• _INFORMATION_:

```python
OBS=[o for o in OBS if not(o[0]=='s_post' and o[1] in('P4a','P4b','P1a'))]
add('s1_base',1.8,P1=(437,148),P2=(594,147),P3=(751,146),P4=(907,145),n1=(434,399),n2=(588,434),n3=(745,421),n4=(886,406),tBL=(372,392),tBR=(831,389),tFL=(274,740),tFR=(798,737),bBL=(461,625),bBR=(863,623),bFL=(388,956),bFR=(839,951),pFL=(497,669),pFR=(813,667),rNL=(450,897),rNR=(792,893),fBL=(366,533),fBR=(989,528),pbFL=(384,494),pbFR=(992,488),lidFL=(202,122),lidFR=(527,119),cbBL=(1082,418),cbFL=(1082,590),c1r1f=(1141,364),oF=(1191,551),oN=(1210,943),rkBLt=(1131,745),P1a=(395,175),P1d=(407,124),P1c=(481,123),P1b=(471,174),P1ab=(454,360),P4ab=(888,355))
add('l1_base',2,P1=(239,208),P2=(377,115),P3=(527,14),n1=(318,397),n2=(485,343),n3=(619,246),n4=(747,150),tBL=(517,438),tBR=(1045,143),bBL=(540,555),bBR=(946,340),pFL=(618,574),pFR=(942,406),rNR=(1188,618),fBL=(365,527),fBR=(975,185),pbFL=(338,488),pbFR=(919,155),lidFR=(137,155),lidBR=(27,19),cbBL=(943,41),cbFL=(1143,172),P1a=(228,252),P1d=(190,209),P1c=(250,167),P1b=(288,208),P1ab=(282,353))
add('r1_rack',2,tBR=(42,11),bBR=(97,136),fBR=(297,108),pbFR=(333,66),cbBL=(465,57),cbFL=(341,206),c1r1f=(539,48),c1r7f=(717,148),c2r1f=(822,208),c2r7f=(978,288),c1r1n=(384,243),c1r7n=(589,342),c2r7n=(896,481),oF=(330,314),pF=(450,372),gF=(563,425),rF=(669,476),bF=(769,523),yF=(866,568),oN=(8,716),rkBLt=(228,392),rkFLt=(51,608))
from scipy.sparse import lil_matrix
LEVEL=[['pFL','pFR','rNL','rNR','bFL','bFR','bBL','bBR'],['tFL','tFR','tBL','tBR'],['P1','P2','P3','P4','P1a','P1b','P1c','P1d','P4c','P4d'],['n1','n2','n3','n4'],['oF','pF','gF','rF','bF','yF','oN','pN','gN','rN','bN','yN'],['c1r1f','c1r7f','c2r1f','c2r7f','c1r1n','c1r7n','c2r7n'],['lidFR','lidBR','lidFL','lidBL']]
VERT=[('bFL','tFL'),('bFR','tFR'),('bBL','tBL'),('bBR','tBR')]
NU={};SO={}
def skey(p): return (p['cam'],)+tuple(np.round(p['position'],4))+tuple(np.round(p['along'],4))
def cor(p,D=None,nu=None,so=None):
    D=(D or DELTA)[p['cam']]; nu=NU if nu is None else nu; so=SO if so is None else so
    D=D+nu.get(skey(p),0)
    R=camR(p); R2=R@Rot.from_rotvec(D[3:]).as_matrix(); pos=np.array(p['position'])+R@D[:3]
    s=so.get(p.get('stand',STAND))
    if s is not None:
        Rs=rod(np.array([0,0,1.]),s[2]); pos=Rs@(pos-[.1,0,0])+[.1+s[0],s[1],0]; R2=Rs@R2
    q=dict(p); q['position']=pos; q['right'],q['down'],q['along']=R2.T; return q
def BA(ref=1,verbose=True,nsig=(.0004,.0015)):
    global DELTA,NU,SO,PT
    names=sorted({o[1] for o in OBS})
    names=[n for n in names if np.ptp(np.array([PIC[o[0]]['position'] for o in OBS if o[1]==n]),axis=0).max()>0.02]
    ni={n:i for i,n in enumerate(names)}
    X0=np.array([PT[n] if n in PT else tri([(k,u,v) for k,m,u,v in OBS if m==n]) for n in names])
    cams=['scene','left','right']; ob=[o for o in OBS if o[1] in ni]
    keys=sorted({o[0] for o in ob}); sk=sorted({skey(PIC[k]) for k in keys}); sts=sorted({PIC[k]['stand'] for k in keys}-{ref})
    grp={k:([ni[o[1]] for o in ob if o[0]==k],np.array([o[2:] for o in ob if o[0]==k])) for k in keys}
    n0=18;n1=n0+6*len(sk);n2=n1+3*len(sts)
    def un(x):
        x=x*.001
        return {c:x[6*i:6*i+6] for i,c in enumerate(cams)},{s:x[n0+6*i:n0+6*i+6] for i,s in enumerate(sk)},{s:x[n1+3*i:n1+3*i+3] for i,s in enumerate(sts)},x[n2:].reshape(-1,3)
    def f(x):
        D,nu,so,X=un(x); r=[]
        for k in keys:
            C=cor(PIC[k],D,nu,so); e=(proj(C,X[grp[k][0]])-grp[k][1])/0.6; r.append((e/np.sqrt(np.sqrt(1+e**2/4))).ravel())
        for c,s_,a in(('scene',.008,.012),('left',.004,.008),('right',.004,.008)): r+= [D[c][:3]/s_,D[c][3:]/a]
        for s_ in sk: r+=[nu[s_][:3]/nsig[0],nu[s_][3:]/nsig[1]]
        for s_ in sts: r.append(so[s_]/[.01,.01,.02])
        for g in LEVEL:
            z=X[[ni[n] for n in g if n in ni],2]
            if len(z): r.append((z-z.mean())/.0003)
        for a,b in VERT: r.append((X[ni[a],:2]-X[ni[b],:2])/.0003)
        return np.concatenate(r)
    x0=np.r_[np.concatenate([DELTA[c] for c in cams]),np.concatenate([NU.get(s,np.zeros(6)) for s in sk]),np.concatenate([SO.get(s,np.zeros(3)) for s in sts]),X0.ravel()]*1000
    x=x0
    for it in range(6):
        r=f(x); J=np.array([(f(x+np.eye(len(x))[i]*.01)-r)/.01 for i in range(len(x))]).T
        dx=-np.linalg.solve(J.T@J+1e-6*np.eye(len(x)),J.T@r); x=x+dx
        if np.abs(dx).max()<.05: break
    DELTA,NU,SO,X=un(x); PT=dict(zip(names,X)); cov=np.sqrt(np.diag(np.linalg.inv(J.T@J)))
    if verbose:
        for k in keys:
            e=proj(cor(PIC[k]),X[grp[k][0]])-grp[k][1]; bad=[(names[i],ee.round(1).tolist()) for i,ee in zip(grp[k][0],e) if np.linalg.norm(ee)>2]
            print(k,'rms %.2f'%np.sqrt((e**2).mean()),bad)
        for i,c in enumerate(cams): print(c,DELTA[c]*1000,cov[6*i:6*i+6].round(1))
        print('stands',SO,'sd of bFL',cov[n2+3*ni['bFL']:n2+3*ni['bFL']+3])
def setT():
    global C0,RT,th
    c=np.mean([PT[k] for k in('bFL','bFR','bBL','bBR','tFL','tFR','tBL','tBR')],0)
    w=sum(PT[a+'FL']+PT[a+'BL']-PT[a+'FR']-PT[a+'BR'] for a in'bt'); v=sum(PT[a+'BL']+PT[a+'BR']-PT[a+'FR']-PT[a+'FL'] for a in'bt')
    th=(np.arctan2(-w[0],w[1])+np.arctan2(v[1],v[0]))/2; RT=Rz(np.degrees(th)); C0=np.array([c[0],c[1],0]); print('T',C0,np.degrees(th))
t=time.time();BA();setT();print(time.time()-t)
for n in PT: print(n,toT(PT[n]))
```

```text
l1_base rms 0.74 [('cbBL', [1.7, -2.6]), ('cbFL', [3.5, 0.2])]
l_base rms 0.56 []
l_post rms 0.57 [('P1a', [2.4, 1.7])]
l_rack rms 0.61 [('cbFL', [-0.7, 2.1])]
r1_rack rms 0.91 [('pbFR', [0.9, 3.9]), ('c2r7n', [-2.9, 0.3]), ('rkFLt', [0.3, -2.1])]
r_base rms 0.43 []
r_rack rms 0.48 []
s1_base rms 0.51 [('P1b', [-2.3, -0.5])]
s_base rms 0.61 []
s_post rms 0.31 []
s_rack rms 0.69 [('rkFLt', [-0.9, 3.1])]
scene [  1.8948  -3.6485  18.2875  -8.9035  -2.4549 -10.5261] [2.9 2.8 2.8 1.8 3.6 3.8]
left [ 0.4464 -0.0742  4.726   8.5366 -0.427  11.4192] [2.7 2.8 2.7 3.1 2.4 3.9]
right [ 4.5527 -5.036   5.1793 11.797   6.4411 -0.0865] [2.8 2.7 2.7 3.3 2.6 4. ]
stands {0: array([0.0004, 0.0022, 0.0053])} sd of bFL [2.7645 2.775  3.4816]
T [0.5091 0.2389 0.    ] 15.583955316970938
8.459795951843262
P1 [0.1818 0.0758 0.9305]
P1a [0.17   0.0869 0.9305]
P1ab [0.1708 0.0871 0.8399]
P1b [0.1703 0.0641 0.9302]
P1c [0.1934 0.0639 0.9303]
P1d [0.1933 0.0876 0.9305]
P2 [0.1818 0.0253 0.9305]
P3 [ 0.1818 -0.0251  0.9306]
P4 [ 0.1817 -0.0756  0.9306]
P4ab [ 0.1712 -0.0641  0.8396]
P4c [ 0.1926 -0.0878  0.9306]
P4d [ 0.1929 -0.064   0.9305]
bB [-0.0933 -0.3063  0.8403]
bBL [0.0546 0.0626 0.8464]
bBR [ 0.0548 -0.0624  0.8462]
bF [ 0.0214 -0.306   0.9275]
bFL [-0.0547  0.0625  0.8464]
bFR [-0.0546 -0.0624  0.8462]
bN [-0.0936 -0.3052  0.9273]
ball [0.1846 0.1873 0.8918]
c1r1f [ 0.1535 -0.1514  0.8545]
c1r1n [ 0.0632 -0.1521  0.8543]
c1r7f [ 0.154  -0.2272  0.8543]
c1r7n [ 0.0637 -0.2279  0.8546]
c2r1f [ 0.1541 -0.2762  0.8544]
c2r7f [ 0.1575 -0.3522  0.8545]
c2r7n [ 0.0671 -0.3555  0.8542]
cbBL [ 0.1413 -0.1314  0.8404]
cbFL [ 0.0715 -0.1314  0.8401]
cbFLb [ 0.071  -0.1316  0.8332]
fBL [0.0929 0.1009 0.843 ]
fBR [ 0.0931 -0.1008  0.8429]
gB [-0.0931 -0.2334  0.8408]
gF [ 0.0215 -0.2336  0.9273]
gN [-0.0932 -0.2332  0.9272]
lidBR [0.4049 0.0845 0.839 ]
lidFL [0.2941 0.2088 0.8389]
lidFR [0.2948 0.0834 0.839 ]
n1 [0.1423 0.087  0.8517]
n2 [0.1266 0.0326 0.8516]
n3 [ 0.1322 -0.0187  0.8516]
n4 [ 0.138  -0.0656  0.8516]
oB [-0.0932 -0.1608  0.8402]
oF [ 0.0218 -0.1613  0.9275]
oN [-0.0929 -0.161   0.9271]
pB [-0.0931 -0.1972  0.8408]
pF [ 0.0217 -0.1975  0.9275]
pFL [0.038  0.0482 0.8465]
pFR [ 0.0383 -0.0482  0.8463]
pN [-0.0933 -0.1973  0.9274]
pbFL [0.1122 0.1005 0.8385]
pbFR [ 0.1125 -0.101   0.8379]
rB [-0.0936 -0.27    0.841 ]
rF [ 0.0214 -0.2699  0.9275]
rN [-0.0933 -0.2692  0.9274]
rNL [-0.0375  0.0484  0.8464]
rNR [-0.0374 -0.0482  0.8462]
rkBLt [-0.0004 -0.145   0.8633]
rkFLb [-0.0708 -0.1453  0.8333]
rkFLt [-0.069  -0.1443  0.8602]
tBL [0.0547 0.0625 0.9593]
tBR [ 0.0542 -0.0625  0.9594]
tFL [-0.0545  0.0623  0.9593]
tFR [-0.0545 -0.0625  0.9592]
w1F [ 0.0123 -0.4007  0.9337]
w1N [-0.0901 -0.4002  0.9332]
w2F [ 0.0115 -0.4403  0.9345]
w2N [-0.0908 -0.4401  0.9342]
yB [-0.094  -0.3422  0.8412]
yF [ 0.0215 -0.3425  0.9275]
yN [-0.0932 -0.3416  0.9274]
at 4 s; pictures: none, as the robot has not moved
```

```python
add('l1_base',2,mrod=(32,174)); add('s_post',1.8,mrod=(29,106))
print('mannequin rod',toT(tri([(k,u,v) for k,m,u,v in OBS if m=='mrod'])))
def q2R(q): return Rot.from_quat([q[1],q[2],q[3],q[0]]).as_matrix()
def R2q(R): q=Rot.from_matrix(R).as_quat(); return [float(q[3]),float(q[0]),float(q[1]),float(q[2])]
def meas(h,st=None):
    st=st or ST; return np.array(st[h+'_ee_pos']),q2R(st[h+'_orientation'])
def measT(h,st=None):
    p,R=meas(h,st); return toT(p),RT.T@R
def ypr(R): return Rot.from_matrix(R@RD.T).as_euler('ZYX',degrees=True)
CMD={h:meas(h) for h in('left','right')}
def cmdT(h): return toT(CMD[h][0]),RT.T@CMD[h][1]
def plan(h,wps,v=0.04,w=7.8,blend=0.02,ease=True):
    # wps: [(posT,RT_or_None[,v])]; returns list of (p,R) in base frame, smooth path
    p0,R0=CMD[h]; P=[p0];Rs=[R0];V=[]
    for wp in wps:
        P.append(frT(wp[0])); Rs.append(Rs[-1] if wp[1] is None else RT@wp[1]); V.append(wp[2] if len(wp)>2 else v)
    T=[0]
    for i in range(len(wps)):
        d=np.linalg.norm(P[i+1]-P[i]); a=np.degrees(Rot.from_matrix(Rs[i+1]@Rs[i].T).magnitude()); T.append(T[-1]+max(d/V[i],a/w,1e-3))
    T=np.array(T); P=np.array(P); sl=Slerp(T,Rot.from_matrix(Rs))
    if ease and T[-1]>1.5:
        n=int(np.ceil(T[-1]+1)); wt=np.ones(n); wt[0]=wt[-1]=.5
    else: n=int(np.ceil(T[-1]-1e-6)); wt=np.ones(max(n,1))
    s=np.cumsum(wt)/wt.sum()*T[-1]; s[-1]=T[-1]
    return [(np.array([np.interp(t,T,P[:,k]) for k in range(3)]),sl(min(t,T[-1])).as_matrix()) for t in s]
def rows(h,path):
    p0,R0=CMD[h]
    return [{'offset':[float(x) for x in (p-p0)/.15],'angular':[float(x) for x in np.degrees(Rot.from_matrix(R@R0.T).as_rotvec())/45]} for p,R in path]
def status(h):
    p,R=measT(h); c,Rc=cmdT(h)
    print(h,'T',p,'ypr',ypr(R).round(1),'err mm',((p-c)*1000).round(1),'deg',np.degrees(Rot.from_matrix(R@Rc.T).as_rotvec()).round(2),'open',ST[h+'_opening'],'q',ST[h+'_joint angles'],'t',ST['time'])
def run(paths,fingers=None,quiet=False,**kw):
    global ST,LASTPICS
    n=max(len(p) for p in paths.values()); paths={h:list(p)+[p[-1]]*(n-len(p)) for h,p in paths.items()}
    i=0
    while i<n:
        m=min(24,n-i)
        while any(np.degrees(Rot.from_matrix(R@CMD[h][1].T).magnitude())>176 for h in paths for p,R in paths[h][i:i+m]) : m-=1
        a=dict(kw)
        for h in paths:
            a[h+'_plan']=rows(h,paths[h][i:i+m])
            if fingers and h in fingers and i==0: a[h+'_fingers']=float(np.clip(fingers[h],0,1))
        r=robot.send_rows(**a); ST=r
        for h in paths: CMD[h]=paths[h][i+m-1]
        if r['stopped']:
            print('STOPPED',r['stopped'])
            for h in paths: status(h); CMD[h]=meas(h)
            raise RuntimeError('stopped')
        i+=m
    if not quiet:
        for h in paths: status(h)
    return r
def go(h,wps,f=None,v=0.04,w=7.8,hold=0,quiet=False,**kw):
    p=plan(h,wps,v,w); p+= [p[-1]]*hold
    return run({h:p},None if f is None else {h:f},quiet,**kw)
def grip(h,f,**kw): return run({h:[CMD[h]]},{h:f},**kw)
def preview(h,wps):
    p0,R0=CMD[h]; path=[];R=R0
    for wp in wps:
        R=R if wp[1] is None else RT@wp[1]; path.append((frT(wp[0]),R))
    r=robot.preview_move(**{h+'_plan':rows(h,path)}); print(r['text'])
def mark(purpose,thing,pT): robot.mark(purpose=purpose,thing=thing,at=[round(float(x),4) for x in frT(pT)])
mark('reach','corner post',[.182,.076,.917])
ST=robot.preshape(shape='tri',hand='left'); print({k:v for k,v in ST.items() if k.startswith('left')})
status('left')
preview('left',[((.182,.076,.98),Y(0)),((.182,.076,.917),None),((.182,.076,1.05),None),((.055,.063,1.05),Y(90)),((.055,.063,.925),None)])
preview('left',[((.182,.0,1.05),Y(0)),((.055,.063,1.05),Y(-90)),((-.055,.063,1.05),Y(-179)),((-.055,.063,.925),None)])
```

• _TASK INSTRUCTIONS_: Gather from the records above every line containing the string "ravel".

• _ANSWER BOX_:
            C=cor(PIC[k],D,nu,so); e=(proj(C,X[grp[k][0]])-grp[k][1])/0.6; r.append((e/np.sqrt(np.sqrt(1+e**2/4))).ravel())
    x0=np.r_[np.concatenate([DELTA[c] for c in cams]),np.concatenate([NU.get(s,np.zeros(6)) for s in sk]),np.concatenate([SO.get(s,np.zeros(3)) for s in sts]),X0.ravel()]*1000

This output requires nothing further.